Le Parfum de l’Invisible de Milo Manara

Milo Manara est certainement l’auteur le plus connu du grand public pour ses BD érotiques. Ses autres BDs, toujours un peu érotisantes, sont nettement moins connues et c’est terriblement dommage (et certaines seront chroniquées plus tard).

Milo Manara Le Parfum de L'Invisible CouvEn bref, Un savant, follement amoureux d’une danseuse étoile, invente une crème rendant totalement invisible.

Pas grand chose à dire sur le récit en particulier, les délires de Manara tiennent bien plus de leur graphismes que de leurs histoires. Mais il soulève bien des choses intéressantes. Ici, le voyeurisme est au coeur de l’intrigue. Et le jeu des 2 protagonistes, Miel et l’inventeur (dont le nom n’a aucun intérêt), place le lecteur dans une farce qui peut prêter à sourire. On est loin d’une franche partie de rigolade, mais il faut dire que c’est léger, mais pas si bête que ça non plus.

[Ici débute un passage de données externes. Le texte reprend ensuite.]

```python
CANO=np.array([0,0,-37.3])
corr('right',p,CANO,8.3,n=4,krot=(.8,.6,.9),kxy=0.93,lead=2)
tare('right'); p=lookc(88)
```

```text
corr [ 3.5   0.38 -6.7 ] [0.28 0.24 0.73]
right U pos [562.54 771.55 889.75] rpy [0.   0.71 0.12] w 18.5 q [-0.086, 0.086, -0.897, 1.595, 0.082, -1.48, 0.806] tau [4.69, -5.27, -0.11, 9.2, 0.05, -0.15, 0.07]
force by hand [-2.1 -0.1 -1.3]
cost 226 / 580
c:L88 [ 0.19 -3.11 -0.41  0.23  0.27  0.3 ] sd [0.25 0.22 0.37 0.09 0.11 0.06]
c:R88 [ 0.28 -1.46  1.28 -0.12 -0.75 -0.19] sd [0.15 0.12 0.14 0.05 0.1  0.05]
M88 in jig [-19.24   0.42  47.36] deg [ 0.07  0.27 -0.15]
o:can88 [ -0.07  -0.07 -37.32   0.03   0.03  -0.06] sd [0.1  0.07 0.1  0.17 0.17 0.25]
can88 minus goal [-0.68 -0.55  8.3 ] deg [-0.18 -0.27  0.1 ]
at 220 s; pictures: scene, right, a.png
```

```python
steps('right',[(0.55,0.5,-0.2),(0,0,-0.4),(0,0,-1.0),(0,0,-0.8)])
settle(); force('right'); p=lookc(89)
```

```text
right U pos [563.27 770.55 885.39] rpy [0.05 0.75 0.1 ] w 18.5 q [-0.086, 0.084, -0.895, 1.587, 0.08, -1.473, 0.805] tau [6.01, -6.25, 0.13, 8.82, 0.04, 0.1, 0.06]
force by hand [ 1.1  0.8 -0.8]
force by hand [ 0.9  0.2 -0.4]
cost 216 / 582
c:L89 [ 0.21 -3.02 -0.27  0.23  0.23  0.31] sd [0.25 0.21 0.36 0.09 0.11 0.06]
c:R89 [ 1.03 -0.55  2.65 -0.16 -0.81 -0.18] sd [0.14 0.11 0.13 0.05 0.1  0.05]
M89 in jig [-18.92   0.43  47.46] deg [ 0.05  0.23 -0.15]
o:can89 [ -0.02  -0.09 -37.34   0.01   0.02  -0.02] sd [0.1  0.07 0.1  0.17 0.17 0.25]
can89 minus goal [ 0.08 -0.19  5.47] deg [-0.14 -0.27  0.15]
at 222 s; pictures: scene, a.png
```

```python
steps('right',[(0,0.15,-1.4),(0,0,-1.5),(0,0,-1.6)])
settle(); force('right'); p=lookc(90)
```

De la situation simple de départ, Manara exploite superbement les situations que cela engendre et le magnifique pétage de plombs de l’inventeur est dans les annales du parfait amoureux des femmes. Sa désillusion aussi, ce sentiment est, je pense, partagé de tous, l’amoureux transi réalisant que sa « princesse » n’en est pas une.

L’invisibilité de son héros amène le dessinateur à nous dévoiler des scènes (ou plutôt des angles) qu’il ne montre jamais. Je n’en dis pas plus. Mais l’espièglerie de Miel en fait un personnage attachant et son apparition dans le Déclic 2 est encore plus forte.

Le 2e volume est une toute autre histoire se plaçant juste après le 1er. Une voleuse professionnelle veut la découverte de notre inventeur pour ses méfaits. Bien différent dans le récit, il n’en est pas mauvais, juste un cran en dessous. Notre « héros » saura se moquer de la belle. Le finish est somptueux, voire un peu mièvre après la débauche de scènes chaudes. A noter que le format est différent certainement dû à une publication initiale dans un magazine.

On peut reprocher beaucoup de choses à Manara. Les esthètes crieront à la facilité et à le redondance. En effet, Manara dessine très bien une femme qu’il réplique à l’infini, mais QUELLE femme et la multitude de positions et le choix de pose de chaque case est un vrai délice pour les yeux. Enfin, ses histoires sont très peu cérébrales, mais là encore, je le trouve très bons à créer des situations un brin perverses et stimulantes.

Plus que le Déclic, Le Parfum de l’Invisible me semble une porte d’entrée rêvée dans le domaine de la Bd érotique, ni plus ni moins.

– Regardez-moi ça ! Cette salope est en train de mimer parfaitement une pipe!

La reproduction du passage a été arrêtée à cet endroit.